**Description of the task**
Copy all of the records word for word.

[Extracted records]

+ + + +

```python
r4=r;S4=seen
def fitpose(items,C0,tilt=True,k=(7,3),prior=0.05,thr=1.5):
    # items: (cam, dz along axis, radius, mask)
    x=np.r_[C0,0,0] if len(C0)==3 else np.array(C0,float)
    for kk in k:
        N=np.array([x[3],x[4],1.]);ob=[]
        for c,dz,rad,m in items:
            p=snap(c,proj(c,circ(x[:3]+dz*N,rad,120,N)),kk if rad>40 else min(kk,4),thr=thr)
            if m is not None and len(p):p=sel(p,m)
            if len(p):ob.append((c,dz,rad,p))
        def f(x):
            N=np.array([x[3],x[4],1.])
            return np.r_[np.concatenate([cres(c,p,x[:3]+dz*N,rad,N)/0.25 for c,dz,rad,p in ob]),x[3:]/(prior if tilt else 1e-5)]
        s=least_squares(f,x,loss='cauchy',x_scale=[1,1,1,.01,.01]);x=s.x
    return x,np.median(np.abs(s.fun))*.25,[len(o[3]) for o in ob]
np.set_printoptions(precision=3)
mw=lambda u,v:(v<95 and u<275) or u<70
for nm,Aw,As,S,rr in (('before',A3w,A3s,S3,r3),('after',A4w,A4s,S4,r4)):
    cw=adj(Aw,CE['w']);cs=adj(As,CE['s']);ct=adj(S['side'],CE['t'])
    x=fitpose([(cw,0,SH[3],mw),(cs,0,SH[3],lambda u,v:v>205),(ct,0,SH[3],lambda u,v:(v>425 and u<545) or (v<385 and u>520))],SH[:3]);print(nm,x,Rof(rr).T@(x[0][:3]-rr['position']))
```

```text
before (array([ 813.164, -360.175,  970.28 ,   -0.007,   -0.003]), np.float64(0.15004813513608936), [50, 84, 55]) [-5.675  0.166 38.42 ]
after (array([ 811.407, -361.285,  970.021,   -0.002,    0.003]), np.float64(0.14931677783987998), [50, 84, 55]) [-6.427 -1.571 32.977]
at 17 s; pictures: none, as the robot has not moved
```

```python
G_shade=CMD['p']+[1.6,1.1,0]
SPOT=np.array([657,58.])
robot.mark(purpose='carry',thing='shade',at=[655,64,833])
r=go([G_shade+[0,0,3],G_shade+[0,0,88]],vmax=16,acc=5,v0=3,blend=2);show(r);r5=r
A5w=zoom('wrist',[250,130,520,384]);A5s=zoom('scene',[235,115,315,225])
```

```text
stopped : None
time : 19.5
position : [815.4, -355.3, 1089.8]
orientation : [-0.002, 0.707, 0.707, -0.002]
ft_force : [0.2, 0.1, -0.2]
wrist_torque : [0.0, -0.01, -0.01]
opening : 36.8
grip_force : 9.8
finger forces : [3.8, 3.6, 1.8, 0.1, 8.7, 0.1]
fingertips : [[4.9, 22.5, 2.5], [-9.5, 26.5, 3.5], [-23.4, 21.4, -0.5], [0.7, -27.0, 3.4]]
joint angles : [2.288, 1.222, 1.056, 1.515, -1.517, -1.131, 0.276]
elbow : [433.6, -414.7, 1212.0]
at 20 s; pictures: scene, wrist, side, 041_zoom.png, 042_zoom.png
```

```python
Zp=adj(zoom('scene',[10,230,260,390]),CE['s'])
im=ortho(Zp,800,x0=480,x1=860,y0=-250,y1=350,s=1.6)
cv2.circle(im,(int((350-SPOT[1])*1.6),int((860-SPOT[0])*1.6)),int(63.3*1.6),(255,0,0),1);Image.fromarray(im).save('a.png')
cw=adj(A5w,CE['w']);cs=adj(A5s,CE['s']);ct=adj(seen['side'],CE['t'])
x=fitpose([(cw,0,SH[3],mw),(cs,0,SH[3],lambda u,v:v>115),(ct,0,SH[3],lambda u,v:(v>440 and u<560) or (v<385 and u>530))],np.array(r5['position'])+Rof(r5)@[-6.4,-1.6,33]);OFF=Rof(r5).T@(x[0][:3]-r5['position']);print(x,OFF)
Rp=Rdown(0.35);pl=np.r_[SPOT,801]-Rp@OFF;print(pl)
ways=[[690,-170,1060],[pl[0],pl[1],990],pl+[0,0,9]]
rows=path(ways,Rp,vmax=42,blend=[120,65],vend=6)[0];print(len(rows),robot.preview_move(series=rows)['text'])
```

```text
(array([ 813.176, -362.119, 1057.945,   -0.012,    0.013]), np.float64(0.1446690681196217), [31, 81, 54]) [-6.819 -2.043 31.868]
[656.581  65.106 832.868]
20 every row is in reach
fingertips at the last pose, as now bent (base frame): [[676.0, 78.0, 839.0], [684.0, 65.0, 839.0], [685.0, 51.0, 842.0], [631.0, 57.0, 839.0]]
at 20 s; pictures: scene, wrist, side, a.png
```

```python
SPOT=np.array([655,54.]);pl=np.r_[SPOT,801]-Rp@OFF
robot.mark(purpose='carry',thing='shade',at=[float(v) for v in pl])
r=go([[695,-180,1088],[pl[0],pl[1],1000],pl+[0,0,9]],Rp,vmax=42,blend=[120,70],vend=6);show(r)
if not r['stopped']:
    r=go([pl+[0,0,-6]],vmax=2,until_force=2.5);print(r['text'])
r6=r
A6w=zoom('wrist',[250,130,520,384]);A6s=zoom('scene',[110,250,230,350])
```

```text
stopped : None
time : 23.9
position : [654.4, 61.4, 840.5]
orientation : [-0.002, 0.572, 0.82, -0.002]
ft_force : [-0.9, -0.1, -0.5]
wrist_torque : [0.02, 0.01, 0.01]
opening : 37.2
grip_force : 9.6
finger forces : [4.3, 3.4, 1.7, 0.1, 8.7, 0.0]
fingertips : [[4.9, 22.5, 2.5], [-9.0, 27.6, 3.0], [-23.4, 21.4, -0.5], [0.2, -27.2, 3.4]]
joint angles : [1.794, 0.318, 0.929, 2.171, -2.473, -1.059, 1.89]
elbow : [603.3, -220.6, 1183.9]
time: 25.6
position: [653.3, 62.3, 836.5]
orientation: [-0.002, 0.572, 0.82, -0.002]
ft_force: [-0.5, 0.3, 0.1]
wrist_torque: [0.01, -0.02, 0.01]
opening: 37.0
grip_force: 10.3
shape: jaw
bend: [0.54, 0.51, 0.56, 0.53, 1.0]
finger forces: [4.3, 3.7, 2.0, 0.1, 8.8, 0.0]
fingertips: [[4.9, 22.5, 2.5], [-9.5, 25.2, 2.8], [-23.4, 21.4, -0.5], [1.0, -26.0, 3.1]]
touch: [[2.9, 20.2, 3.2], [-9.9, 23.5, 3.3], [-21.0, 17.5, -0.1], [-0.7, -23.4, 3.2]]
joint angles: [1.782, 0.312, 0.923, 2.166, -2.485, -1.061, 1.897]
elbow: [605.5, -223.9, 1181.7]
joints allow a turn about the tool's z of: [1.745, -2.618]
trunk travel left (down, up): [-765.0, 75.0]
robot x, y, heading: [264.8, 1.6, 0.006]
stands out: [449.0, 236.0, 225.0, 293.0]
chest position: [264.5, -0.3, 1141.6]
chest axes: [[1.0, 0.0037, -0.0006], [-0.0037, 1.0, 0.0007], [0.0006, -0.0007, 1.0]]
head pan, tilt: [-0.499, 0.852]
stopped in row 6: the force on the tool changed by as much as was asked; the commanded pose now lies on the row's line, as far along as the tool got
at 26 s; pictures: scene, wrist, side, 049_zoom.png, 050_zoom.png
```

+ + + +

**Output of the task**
```python
r4=r;S4=seen
def fitpose(items,C0,tilt=True,k=(7,3),prior=0.05,thr=1.5):
    # items: (cam, dz along axis, radius, mask)
    x=np.r_[C0,0,0] if len(C0)==3 else np.array(C0,float)
    for kk in k:
        N=np.array([x[3],x[4],1.]);ob=[]
        for c,dz,rad,m in items:
            p=snap(c,proj(c,circ(x[:3]+dz*N,rad,120,N)),kk if rad>40 else min(kk,4),thr=thr)
            if m is not None and len(p):p=sel(p,m)
            if len(p):ob.append((c,dz,rad,p))
        def f(x):
            N=np.array([x[3],x[4],1.])
            return np.r_[np.concatenate([cres(c,p,x[:3]+dz*N,rad,N)/0.25 for c,dz,rad,p in ob]),x[3:]/(prior if tilt else 1e-5)]
        s=least_squares(f,x,loss='cauchy',x_scale=[1,1,1,.01,.01]);x=s.x
    return x,np.median(np.abs(s.fun))*.25,[len(o[3]) for o in ob]
np.set_printoptions(precision=3)
mw=lambda u,v:(v<95 and u<275) or u<70
for nm,Aw,As,S,rr in (('before',A3w,A3s,S3,r3),('after',A4w,A4s,S4,r4)):
    cw=adj(Aw,CE['w']);cs=adj(As,CE['s']);ct=adj(S['side'],CE['t'])
    x=fitpose([(cw,0,SH[3],mw),(cs,0,SH[3],lambda u,v:v>205),(ct,0,SH[3],lambda u,v:(v>425 and u<545) or (v<385 and u>520))],SH[:3]);print(nm,x,Rof(rr).T@(x[0][:3]-rr['position']))
```

```text
before (array([ 813.164, -360.175,  970.28 ,   -0.007,   -0.003]), np.float64(0.15004813513608936), [50, 84, 55]) [-5.675  0.166 38.42 ]
after (array([ 811.407, -361.285,  970.021,   -0.002,    0.003]), np.float64(0.14931677783987998), [50, 84, 55]) [-6.427 -1.571 32.977]
at 17 s; pictures: none, as the robot has not moved
```

```python
G_shade=CMD['p']+[1.6,1.1,0]
SPOT=np.array([657,58.])
robot.mark(purpose='carry',thing='shade',at=[655,64,833])
r=go([G_shade+[0,0,3],G_shade+[0,0,88]],vmax=16,acc=5,v0=3,blend=2);show(r);r5=r
A5w=zoom('wrist',[250,130,520,384]);A5s=zoom('scene',[235,115,315,225])
```

```text
stopped : None
time : 19.5
position : [815.4, -355.3, 1089.8]
orientation : [-0.002, 0.707, 0.707, -0.002]
ft_force : [0.2, 0.1, -0.2]
wrist_torque : [0.0, -0.01, -0.01]
opening : 36.8
grip_force : 9.8
finger forces : [3.8, 3.6, 1.8, 0.1, 8.7, 0.1]
fingertips : [[4.9, 22.5, 2.5], [-9.5, 26.5, 3.5], [-23.4, 21.4, -0.5], [0.7, -27.0, 3.4]]
joint angles : [2.288, 1.222, 1.056, 1.515, -1.517, -1.131, 0.276]
elbow : [433.6, -414.7, 1212.0]
at 20 s; pictures: scene, wrist, side, 041_zoom.png, 042_zoom.png
```

```python
Zp=adj(zoom('scene',[10,230,260,390]),CE['s'])
im=ortho(Zp,800,x0=480,x1=860,y0=-250,y1=350,s=1.6)
cv2.circle(im,(int((350-SPOT[1])*1.6),int((860-SPOT[0])*1.6)),int(63.3*1.6),(255,0,0),1);Image.fromarray(im).save('a.png')
cw=adj(A5w,CE['w']);cs=adj(A5s,CE['s']);ct=adj(seen['side'],CE['t'])
x=fitpose([(cw,0,SH[3],mw),(cs,0,SH[3],lambda u,v:v>115),(ct,0,SH[3],lambda u,v:(v>440 and u<560) or (v<385 and u>530))],np.array(r5['position'])+Rof(r5)@[-6.4,-1.6,33]);OFF=Rof(r5).T@(x[0][:3]-r5['position']);print(x,OFF)
Rp=Rdown(0.35);pl=np.r_[SPOT,801]-Rp@OFF;print(pl)
ways=[[690,-170,1060],[pl[0],pl[1],990],pl+[0,0,9]]
rows=path(ways,Rp,vmax=42,blend=[120,65],vend=6)[0];print(len(rows),robot.preview_move(series=rows)['text'])
```

```text
(array([ 813.176, -362.119, 1057.945,   -0.012,    0.013]), np.float64(0.1446690681196217), [31, 81, 54]) [-6.819 -2.043 31.868]
[656.581  65.106 832.868]
20 every row is in reach
fingertips at the last pose, as now bent (base frame): [[676.0, 78.0, 839.0], [684.0, 65.0, 839.0], [685.0, 51.0, 842.0], [631.0, 57.0, 839.0]]
at 20 s; pictures: scene, wrist, side, a.png
```

```python
SPOT=np.array([655,54.]);pl=np.r_[SPOT,801]-Rp@OFF
robot.mark(purpose='carry',thing='shade',at=[float(v) for v in pl])
r=go([[695,-180,1088],[pl[0],pl[1],1000],pl+[0,0,9]],Rp,vmax=42,blend=[120,70],vend=6);show(r)
if not r['stopped']:
    r=go([pl+[0,0,-6]],vmax=2,until_force=2.5);print(r['text'])
r6=r
A6w=zoom('wrist',[250,130,520,384]);A6s=zoom('scene',[110,250,230,350])
```

```text
stopped : None
time : 23.9
position : [654.4, 61.4, 840.5]
orientation : [-0.002, 0.572, 0.82, -0.002]
ft_force : [-0.9, -0.1, -0.5]
wrist_torque : [0.02, 0.01, 0.01]
opening : 37.2
grip_force : 9.6
finger forces : [4.3, 3.4, 1.7, 0.1, 8.7, 0.0]
fingertips : [[4.9, 22.5, 2.5], [-9.0, 27.6, 3.0], [-23.4, 21.4, -0.5], [0.2, -27.2, 3.4]]
joint angles : [1.794, 0.318, 0.929, 2.171, -2.473, -1.059, 1.89]
elbow : [603.3, -220.6, 1183.9]
time: 25.6
position: [653.3, 62.3, 836.5]
orientation: [-0.002, 0.572, 0.82, -0.002]
ft_force: [-0.5, 0.3, 0.1]
wrist_torque: [0.01, -0.02, 0.01]
opening: 37.0
grip_force: 10.3
shape: jaw
bend: [0.54, 0.51, 0.56, 0.53, 1.0]
finger forces: [4.3, 3.7, 2.0, 0.1, 8.8, 0.0]
fingertips: [[4.9, 22.5, 2.5], [-9.5, 25.2, 2.8], [-23.4, 21.4, -0.5], [1.0, -26.0, 3.1]]
touch: [[2.9, 20.2, 3.2], [-9.9, 23.5, 3.3], [-21.0, 17.5, -0.1], [-0.7, -23.4, 3.2]]
joint angles: [1.782, 0.312, 0.923, 2.166, -2.485, -1.061, 1.897]
elbow: [605.5, -223.9, 1181.7]
joints allow a turn about the tool's z of: [1.745, -2.618]
trunk travel left (down, up): [-765.0, 75.0]
robot x, y, heading: [264.8, 1.6, 0.006]
stands out: [449.0, 236.0, 225.0, 293.0]
chest position: [264.5, -0.3, 1141.6]
chest axes: [[1.0, 0.0037, -0.0006], [-0.0037, 1.0, 0.0007], [0.0006, -0.0007, 1.0]]
head pan, tilt: [-0.499, 0.852]
stopped in row 6: the force on the tool changed by as much as was asked; the commanded pose now lies on the row's line, as far along as the tool got
at 26 s; pictures: scene, wrist, side, 049_zoom.png, 050_zoom.png
```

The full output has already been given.